Record number of medicines for rare diseases recommended for approval in 2014
Number of medicines with new active substances continues to increase
Among them is the first medicine for the treatment of Duchenne muscular dystrophy (Translarna) as well as the first treatment for erythropoietic protoporphyria, a rare genetic disease which causes intolerance to light (Scenesse).
The past year also saw the first recommendation worldwide of a therapy based on stem cells. The orphan medicine (Holoclar) is a treatment for limbal stem cell deficiency (LSCD), a rare eye condition that can result in blindness.
Special regulatory pathways were used for these three medicines (conditional marketing authorisation for Translarna and Holoclar, and approval under exceptional circumstances for Scenesse). These mechanisms are in place to potentially speed up market access for medicines that fulfill unmet medical needs but for which comprehensive data cannot be provided at the time of application for a marketing authorisation.
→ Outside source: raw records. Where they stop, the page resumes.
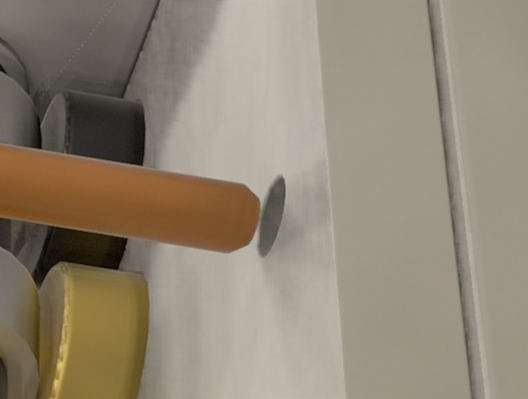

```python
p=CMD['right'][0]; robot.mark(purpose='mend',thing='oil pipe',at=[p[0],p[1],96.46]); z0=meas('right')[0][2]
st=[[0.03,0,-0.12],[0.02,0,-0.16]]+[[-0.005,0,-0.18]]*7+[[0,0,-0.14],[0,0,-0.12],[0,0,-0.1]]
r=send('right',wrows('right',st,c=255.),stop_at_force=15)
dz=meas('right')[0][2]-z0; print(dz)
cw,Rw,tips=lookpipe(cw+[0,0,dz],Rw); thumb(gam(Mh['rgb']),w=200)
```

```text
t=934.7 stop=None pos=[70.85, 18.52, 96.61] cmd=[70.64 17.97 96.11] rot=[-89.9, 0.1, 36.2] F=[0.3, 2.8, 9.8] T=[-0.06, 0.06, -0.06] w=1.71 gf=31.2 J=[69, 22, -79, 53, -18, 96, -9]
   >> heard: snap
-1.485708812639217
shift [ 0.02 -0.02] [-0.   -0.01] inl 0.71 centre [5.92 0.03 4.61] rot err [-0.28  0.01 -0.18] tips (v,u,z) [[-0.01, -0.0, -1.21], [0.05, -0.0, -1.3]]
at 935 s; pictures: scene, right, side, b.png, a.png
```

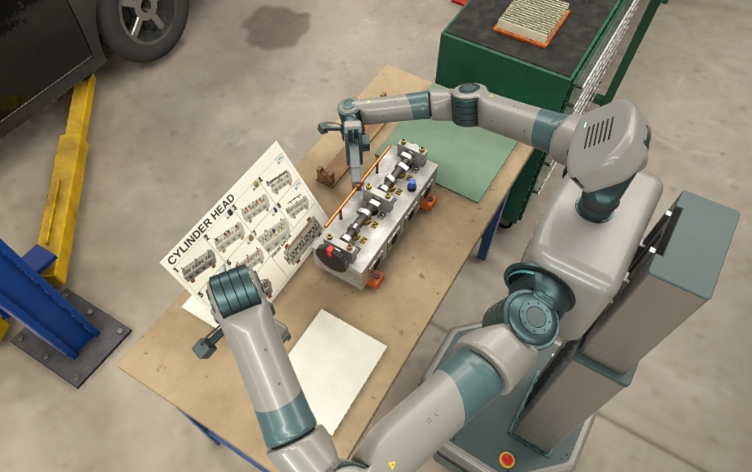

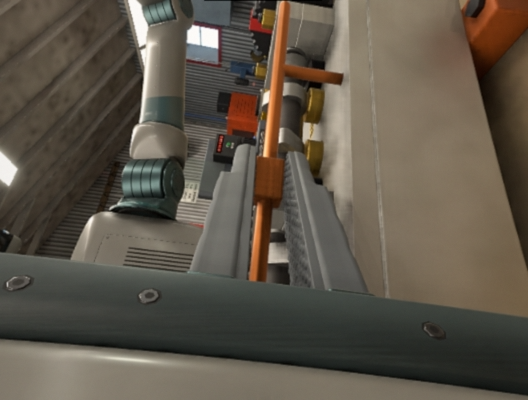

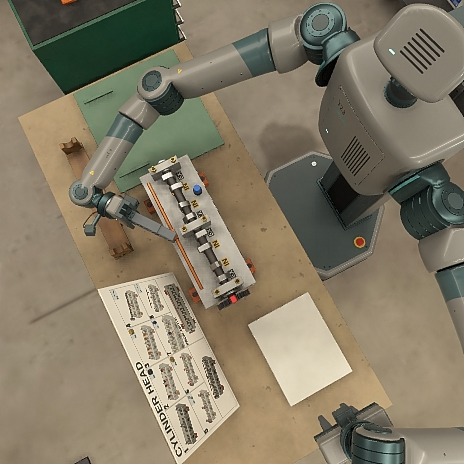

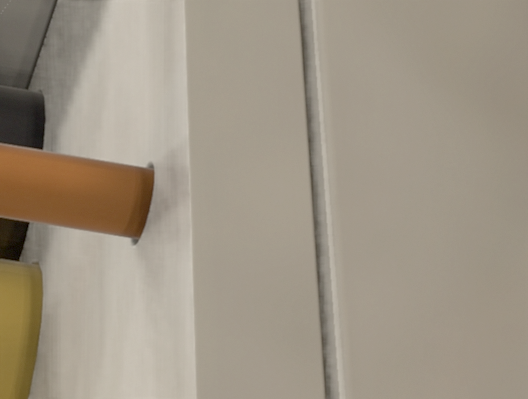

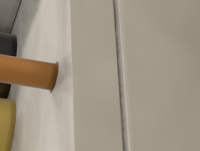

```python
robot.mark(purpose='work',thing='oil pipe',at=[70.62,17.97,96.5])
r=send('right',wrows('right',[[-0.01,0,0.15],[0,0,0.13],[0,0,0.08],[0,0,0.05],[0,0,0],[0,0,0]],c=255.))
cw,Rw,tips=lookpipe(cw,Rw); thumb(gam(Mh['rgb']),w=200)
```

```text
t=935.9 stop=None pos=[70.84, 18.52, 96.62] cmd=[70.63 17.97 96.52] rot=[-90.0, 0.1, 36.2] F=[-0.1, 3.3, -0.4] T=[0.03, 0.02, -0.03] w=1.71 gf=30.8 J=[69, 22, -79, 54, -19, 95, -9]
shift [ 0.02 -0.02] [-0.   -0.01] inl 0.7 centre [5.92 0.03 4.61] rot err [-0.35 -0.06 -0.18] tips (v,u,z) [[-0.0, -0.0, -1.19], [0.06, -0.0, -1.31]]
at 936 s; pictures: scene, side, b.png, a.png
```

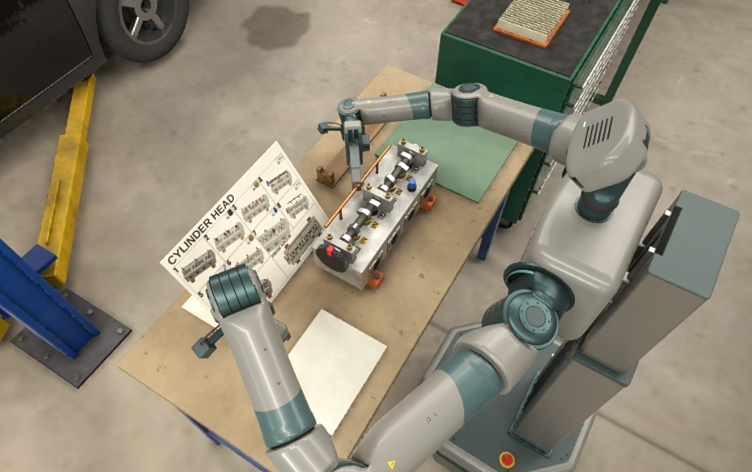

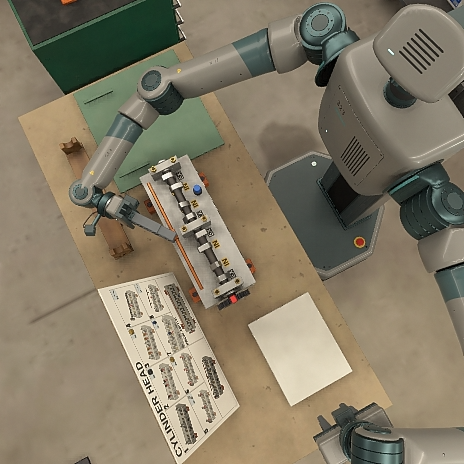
Eight new medicines for cancer were recommended for marketing authorisation in 2014, of which Lynparza, Imbruvica, Gazyvaro and Cyramza target rare cancers that are difficult to treat. A targeted treatment for melanoma patients whose cancer has a specific mutation was also recommended for approval in 2014 (Mekinist).
Overall, the number of medicines containing new active substances continues to increase. One in two medicines, either orphan or non-orphan, recommended for approval in 2014, contains a substance that has never been used in medicines before. These medicines have the potential to treat diseases for which no treatments were previously available or bring added benefit to patients over existing therapies.
During the past year, EMA provided more scientific support in the early stages of medicine development. Almost seven out of ten applicants received scientific advice from EMA’s Committee for Medicinal Products for Human Use (CHMP) during the development phase of their medicine and this figure rises to four out of five when it comes to innovative medicines. This is a significant increase compared with 2013 when only half of applicants who had a positive opinion for their medicine had received scientific advice.
Seven positive opinions were granted after an accelerated assessment in 2014 (Daklinza, Harvoni, Exviera, Viekirax, Ofev, Sylvant, Ketoconazole HRA). This mechanism aims to speed up the assessment of medicines that are expected to be of major benefit for public health.
Four of these are for the treatment of chronic hepatitis C virus (HCV) infection. The CHMP used the accelerated assessment tool to make a new generation of medicines available to patients potentially more quickly; these treatments have high cure rates and have recently reshaped the way patients with chronic HCV infection can be treated.
In the past year, the CHMP granted a paediatric-use marketing authorisation (PUMA) for Hemangiol for the treatment of proliferating infantile haemangioma, which are benign tumours of blood vessels. PUMAs can be granted for medicines which are already authorised, but no longer under patent or supplementary certificate protection, and that have been developed specifically for children. As an incentive to stimulate the development of existing medicines for the treatment of children, PUMA medicines are granted ten years of market protection.
For each of these medicines, EMA’s Pharmacovigilance Risk Assessment Committee (PRAC) and CHMP adopted a risk management plan (RMP) to ensure that safety is monitored throughout the lifecycle of the product allowing appropriate regulatory action to be taken if any new risk arises.